Cahier critique 05/09/2018

"J’mange froid" de Romain Laguna

Veille de concert pour Melan, Selas et Abrazif. Entre l’affiche, la nintendo et la pizza froide, les trois rappeurs s’embrouillent.

Le titre du dernier film de Romain Laguna, avec sa contraction orthographique, affiche d’emblée des intentions aussi colorées que vindicatives. Cette interjection trouve son origine et sa place dans le sujet même du film : le quotidien d’un trio de rappeurs dans un petit appartement à la veille d’un concert. Jeux vidéo, pizzas et joints pour deux d’entre eux – Sélas et Abrazif – pendant que le troisième – Melan – est accaparé par l’échéance de leur prestation. La tchache amicale et fraternelle vire rapidement au règlement de comptes : l'un des membres du trio s’investit plus que les autres, et c’est justement lui qui figure en bonne place sur l’affiche du groupe, qu’il a lui-même conçue !

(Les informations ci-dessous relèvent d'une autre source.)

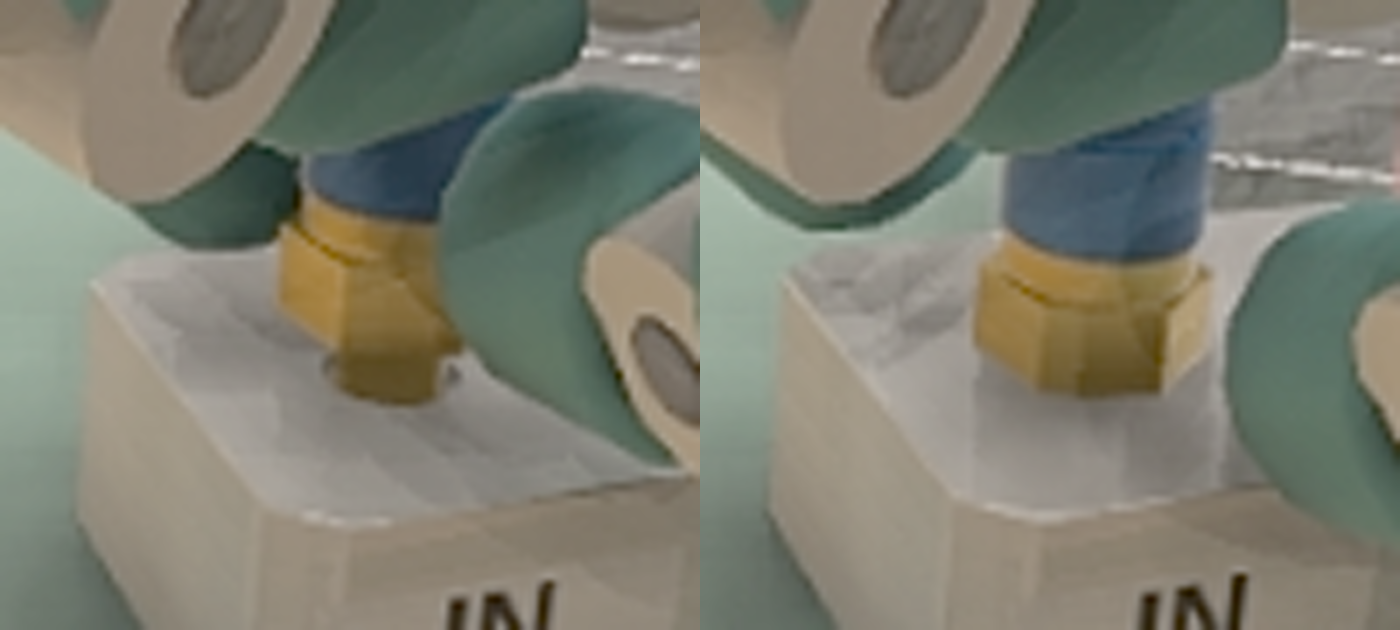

Pour son quatrième court métrage, Romain Laguna revient à la forme du trio de personnages, qu’il avait déjà admirablement expérimenté dans son premier film, À trois sur Marianne, réalisé dans le cadre de ses études à la Fémis. En l’espace de six années, Laguna a mûri, son cinéma aussi. Le milieu rural, bucolique et rassurant de son enfance a laissé la place à un environnement urbain plus agressif. Le trio de la comédie romantique des origines, composé de deux garçons et d’une fille, s’est mué en groupe de rap 100 % masculin, moins glamour.

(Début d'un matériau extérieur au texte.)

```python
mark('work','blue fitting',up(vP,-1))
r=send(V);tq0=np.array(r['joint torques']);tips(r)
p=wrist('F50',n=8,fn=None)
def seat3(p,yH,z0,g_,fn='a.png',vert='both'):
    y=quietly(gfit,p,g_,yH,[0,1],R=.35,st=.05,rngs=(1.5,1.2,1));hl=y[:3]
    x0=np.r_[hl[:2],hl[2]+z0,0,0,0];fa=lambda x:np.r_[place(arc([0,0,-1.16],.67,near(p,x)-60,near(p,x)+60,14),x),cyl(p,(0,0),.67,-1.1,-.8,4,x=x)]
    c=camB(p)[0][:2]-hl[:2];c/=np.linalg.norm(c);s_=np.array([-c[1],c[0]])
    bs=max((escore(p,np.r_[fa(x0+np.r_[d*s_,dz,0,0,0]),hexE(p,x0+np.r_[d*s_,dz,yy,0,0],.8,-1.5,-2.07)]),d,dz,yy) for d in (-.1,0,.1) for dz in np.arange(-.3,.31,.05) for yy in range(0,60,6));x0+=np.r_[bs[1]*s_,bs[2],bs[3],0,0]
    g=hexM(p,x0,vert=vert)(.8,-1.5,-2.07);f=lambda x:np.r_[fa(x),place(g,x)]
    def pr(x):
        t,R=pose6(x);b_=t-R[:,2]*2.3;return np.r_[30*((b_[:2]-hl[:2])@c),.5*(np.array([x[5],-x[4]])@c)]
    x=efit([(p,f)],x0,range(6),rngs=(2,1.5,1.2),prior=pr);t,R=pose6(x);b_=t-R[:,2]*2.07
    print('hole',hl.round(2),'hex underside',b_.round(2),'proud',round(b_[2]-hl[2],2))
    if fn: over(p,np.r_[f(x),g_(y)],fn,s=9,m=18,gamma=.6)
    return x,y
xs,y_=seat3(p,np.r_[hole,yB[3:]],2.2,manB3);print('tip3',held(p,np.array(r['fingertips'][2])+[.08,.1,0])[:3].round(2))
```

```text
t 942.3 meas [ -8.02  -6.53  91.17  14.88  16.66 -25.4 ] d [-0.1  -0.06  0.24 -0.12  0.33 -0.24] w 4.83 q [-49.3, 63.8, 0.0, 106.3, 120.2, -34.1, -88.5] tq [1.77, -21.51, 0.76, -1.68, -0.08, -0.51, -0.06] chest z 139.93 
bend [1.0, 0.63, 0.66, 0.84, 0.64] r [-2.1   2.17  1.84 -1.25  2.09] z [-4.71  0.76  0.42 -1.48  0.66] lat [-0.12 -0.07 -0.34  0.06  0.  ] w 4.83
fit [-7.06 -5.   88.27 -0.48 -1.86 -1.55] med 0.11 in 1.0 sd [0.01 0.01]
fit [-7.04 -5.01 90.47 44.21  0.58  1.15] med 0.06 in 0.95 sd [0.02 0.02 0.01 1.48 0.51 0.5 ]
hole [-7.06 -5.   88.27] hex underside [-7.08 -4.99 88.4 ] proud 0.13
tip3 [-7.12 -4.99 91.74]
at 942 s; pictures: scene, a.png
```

Les incursions du cinéma dans le milieu musical sont périlleuses, en particulier pour le rap ; le style véhicule une imagerie riche qu’il est facile de caricaturer sans forcer le trait. Ici, le réalisateur joue des codes sans tomber dans le cliché en choisissant de diriger des rappeurs et non des comédiens professionnels. Le rôle principal est interprété par Melan, musicien toulousain, qui injecte dans le récit des éléments de sa propre histoire. Cette trame documentaire subtile donne au film sa force et sa profondeur. Elle permet aussi d’accepter l’introduction d’éléments purement scénaristiques tels qu’un bébé – la nièce de Melan dans le film – dans le trio de départ. Paradoxalement, l’indésirable va ressouder le groupe, (re)faire la place au texte, à la parole et à l’échange. La petite fille n’est pas l’élément perturbateur annoncé et favorise au contraire une transition en douceur entre une première partie de film nerveuse et conflictuelle – espace réduit, dialogues rugueux et percutants, caméra au plus près des protagonistes – et un deuxième acte plus posé, où les esprits s’ouvrent autant que le cadre. Ce nouvel espace narratif acquis, la mission de l’enfant est terminée : Manon s’endort dans les bras d’Abrazif, bercée par le roulement du fauteuil du rappeur, handicapé depuis un accident dans son adolescence.

Romain Laguna se refuse à proposer un cinéma spectaculaire, mais sait capter la tension ou l’émotion d’une scène en privilégiant, par exemple, les plans-séquences qui valorisent l’aisance oratoire naturelle des comédiens. La liberté des personnages, préservés d’un environnement social ou urbain trop affirmé, offre un récit beaucoup plus universel et léger, à l’image de la séquence “en apesanteur”, drôle et surréaliste, de la fin du film. J’mange froid cumule en toute discrétion un grand nombre de petites qualités – qui aboutissent à un ensemble équilibré et sans faille – et révèle un auteur qui, après quelques détours, semble avoir trouvé sa voie cinématographique en puisant, peut-être, inspiration et énergie dans les confins de la Voie lactée.

Fabrice Marquat

Article paru dans Bref n° 123, 2018.

Réalisation et scénario : Romain Laguna. Image : Aurélien Marra. Montage : Heloïse Pelloquet. Son : Gaël Eleon et Yohann Angelvy. Interprétation : Manel Foulgoc, Kevin Boisdur et Mathieu Parras. Production : Les Films du Clan.